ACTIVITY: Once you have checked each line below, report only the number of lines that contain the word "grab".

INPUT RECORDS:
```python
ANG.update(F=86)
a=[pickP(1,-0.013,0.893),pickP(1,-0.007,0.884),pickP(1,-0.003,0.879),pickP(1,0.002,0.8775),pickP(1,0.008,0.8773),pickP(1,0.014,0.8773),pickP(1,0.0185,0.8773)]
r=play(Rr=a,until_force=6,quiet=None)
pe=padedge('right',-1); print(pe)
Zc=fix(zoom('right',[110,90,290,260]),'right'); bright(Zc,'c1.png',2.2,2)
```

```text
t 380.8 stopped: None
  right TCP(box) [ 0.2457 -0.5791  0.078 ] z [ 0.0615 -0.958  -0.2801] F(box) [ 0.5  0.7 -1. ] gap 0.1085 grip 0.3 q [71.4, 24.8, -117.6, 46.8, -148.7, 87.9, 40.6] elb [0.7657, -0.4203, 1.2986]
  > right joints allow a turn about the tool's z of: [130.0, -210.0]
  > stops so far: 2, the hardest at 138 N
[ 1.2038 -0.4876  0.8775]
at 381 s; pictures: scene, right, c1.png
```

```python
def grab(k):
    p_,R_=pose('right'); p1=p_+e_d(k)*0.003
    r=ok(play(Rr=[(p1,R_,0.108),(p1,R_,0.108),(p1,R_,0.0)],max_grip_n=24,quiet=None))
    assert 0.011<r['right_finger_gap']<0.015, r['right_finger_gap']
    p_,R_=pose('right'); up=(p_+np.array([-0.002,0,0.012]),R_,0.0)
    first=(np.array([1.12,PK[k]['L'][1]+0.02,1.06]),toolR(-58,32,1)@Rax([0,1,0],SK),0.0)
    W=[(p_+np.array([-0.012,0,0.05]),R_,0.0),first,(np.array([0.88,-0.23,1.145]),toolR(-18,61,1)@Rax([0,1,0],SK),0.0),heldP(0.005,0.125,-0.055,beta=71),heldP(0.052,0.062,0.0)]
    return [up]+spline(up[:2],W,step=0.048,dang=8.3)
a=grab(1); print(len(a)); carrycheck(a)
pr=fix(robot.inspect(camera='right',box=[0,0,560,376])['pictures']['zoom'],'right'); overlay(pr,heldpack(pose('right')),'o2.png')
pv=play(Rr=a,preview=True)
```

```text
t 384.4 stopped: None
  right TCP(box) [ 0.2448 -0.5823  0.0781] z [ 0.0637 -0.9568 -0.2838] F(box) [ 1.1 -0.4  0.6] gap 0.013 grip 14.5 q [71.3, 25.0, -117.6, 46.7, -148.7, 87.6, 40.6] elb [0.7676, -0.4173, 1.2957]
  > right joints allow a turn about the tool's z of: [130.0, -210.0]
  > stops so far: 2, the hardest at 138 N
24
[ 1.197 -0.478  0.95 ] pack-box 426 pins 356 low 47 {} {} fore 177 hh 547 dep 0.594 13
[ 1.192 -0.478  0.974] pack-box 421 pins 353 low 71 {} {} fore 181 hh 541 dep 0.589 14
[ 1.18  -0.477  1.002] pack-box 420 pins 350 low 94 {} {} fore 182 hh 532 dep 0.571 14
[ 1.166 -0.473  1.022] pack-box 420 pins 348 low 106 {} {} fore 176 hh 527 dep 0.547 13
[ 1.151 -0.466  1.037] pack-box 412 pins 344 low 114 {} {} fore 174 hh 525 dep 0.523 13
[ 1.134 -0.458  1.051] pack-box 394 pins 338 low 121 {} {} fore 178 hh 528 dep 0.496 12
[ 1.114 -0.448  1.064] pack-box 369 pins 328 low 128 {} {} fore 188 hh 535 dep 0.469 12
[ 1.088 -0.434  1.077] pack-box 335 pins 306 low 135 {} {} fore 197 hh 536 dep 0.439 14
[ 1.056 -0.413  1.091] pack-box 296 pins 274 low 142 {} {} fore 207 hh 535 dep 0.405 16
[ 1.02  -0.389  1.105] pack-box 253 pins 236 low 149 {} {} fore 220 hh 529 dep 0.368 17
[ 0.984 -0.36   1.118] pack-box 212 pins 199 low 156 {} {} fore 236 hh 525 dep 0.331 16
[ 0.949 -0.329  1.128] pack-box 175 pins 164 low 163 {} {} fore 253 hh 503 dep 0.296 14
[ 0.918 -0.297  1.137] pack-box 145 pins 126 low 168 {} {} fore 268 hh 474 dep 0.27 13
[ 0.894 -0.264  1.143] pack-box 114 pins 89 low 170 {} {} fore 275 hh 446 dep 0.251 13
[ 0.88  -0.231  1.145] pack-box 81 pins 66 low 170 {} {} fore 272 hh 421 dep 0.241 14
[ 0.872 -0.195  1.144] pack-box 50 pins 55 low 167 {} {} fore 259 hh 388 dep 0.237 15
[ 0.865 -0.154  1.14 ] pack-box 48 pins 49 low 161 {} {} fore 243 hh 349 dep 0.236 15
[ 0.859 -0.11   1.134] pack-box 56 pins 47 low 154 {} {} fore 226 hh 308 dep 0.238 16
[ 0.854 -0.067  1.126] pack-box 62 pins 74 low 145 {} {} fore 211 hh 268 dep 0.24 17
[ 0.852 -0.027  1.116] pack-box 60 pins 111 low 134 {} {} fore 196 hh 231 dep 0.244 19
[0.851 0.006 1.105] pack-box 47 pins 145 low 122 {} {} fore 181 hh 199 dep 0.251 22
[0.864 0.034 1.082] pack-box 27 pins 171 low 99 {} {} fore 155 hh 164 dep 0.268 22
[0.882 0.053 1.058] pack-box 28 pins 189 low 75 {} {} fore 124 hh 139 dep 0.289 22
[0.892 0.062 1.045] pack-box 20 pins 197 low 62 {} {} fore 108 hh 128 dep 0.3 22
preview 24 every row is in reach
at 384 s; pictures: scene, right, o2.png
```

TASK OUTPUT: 2